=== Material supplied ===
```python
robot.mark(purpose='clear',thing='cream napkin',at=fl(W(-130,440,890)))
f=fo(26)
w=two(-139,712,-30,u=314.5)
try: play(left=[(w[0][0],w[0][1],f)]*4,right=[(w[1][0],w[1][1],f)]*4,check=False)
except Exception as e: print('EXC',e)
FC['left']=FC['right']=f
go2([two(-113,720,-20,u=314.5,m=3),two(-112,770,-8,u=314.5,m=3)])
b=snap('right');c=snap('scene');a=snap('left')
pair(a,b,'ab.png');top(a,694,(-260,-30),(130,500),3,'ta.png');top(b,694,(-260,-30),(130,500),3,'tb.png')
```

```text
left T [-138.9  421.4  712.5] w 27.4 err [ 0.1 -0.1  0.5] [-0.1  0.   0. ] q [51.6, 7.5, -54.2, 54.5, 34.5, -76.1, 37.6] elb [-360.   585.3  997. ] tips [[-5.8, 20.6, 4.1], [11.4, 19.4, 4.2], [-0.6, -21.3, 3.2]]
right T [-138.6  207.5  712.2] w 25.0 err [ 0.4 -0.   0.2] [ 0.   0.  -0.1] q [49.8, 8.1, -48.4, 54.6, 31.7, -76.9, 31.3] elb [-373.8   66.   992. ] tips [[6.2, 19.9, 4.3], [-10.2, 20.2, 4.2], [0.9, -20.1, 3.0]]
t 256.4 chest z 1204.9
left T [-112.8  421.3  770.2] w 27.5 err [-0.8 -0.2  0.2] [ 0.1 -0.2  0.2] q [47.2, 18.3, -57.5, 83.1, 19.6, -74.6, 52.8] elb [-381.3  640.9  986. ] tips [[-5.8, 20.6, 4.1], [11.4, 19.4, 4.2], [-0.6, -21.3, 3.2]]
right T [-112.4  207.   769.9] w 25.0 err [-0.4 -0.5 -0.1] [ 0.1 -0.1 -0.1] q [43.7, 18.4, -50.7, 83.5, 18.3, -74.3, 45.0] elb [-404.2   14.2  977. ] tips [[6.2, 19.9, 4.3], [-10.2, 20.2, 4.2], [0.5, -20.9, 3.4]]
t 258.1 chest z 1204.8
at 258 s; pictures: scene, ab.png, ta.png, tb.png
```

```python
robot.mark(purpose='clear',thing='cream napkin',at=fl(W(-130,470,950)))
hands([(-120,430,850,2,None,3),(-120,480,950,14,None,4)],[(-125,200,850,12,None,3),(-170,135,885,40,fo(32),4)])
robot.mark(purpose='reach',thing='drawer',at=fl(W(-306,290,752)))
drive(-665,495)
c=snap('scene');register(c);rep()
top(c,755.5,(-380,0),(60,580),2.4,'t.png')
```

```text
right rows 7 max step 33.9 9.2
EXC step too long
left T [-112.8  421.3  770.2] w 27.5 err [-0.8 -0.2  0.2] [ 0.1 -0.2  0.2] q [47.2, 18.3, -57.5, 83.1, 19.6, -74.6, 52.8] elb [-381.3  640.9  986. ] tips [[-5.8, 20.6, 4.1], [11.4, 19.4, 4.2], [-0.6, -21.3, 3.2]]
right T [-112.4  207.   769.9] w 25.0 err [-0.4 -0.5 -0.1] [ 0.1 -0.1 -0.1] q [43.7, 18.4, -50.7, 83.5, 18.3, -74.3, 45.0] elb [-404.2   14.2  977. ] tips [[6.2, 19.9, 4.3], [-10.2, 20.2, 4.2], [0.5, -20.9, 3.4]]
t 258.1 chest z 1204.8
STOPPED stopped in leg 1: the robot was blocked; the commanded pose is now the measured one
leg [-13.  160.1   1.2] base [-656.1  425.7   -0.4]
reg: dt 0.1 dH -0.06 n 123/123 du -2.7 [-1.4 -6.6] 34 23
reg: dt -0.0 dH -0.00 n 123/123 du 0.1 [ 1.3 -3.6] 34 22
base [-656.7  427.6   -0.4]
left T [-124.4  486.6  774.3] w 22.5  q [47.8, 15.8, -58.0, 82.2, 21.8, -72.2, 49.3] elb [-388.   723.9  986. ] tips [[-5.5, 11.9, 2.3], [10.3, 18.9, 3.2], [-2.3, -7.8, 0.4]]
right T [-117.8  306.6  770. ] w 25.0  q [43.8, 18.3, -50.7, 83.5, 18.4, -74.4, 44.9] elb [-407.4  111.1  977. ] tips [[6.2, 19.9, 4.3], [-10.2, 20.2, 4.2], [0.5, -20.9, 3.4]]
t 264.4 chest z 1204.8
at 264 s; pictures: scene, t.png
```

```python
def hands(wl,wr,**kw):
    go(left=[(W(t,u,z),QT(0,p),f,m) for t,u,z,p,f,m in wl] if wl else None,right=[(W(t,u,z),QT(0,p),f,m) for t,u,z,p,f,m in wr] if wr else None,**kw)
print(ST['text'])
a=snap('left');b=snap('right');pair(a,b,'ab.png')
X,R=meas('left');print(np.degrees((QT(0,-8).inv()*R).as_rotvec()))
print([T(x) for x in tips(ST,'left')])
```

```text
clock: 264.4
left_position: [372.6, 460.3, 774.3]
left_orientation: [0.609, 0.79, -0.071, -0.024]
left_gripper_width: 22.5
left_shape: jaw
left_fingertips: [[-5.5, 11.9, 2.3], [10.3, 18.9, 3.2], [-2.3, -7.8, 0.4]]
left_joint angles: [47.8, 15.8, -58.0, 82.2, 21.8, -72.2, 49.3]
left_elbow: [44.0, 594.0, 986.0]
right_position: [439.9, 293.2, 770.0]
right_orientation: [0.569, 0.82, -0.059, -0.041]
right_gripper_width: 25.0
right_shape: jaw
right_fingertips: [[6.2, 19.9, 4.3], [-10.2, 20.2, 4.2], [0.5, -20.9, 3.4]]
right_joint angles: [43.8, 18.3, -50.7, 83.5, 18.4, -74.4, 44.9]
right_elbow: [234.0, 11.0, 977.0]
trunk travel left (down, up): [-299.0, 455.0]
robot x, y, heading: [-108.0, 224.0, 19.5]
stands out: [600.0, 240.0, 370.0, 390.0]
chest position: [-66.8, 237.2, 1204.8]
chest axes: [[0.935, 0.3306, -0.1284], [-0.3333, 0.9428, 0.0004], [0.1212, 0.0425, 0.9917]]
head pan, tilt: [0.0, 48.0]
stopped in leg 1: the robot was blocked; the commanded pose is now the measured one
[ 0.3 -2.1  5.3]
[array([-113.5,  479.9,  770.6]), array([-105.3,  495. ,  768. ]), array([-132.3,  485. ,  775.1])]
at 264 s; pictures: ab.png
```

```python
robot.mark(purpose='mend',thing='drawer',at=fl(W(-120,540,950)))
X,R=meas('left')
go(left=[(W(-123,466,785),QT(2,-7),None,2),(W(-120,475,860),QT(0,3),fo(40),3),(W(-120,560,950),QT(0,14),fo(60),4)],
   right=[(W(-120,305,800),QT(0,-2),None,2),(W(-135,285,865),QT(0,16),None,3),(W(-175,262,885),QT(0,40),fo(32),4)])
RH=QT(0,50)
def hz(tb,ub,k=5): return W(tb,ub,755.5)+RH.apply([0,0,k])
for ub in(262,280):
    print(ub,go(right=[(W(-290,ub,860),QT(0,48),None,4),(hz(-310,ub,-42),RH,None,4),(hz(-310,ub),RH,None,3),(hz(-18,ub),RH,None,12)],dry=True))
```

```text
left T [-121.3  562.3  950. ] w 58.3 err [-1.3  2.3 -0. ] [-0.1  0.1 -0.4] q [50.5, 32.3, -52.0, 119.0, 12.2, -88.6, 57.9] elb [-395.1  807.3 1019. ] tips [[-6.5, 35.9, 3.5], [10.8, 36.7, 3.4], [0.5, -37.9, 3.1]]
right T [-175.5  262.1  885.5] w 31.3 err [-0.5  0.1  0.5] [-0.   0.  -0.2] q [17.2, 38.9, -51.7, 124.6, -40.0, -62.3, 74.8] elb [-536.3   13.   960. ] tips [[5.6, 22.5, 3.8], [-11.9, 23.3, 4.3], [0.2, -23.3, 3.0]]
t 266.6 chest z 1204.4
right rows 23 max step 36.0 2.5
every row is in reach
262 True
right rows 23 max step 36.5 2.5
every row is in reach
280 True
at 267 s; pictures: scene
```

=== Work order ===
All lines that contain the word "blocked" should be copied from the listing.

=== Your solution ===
STOPPED stopped in leg 1: the robot was blocked; the commanded pose is now the measured one
stopped in leg 1: the robot was blocked; the commanded pose is now the measured one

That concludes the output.